Reeves leaned heavily on this principle to allow the malicious prosecution and false arrest claims to go forward. He also used to it defeat Thomas’s insistence that the grand jury’s involvement made her less liable for what happened. Reeves noted that, as alleged by Green, the officer had not told the grand jury that the jailhouse informant had serious credibility issues or that they had contradictory evidence about Robinson’s death. “Had she provided the grand jury with full and complete information, Green alleges, he would not have been indicted,” the judge concluded.

Reeves also took aim at some occasional defenses made of the Supreme Court’s current approach to qualified immunity. He rejected an assertion made by the court in 2018 that it was Congress’s responsibility to address the issue, noting that qualified immunity was a creature of the federal courts’ own making. “Qualified immunity does not appear in the text of the Ku Klux Klan Act,” he observed, quoting from precedent. “It is not found in any constitutional provision or other statute. Nor does it ‘help give life and substance’ to the ‘specific guarantees in the Bill of Rights.’ The defense has the opposite effect. It nullifies the guarantees of the Bill of Rights.”

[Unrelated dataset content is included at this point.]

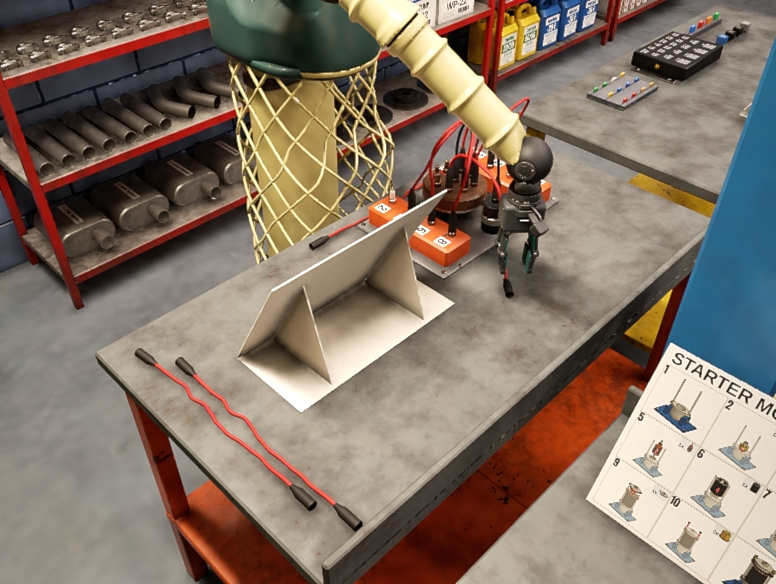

At one point, he also criticized the Supreme Court for its inaction on qualified immunity by pointing to how it abolished a constitutional right to obtain an abortion in Dobbs v. Jackson Women’s Health Organization. As its name suggests, that case also involved Jackson, Mississippi. Reeves had been the trial judge in the case and ruled in favor of the clinic challenging the state’s restrictions.

On appeal, the Supreme Court ruled in favor of the state instead and overturned Roe v. Wade along the way. Reeves noted that qualified immunity opponents and anti-abortion opponents had made similar arguments: The latter had alleged that previous generations of justices had created an atextual rule though “raw judicial power” and had “short-circuited the democratic process” along the way. “The arguments against qualified immunity are stronger than the arguments [Mississippi] presented in Dobbs,” he concluded.

While this type of direct criticism is somewhat unusual for a federal judge, it is pretty standard for Reeves. Over the last few years, he has pointedly criticized the court on other issues, notably in Second Amendment cases. In a 2022 case, he applied the court’s new history-and-tradition text while adding that neither he nor the justices are “trained historians.” Last summer, at a later stage of the case’s proceedings, he aired his concerns about originalism and its role as “the dominant mode of constitutional interpretation nowadays. “This court is not so sure it should be,” Reeves wrote, referring to himself.

Thomas will undoubtedly appeal the ruling to the Eleventh Circuit, which may take a different view of things. Even if the appeals courts overturn Reeves’s ruling, however, they can’t stop him from pointing out qualified immunity’s deep and inextricable flaws. Nor can they reverse the growing chorus of calls for the Supreme Court to rethink the matter. As Reeves pointedly observed, it is a problem that only they can truly solve.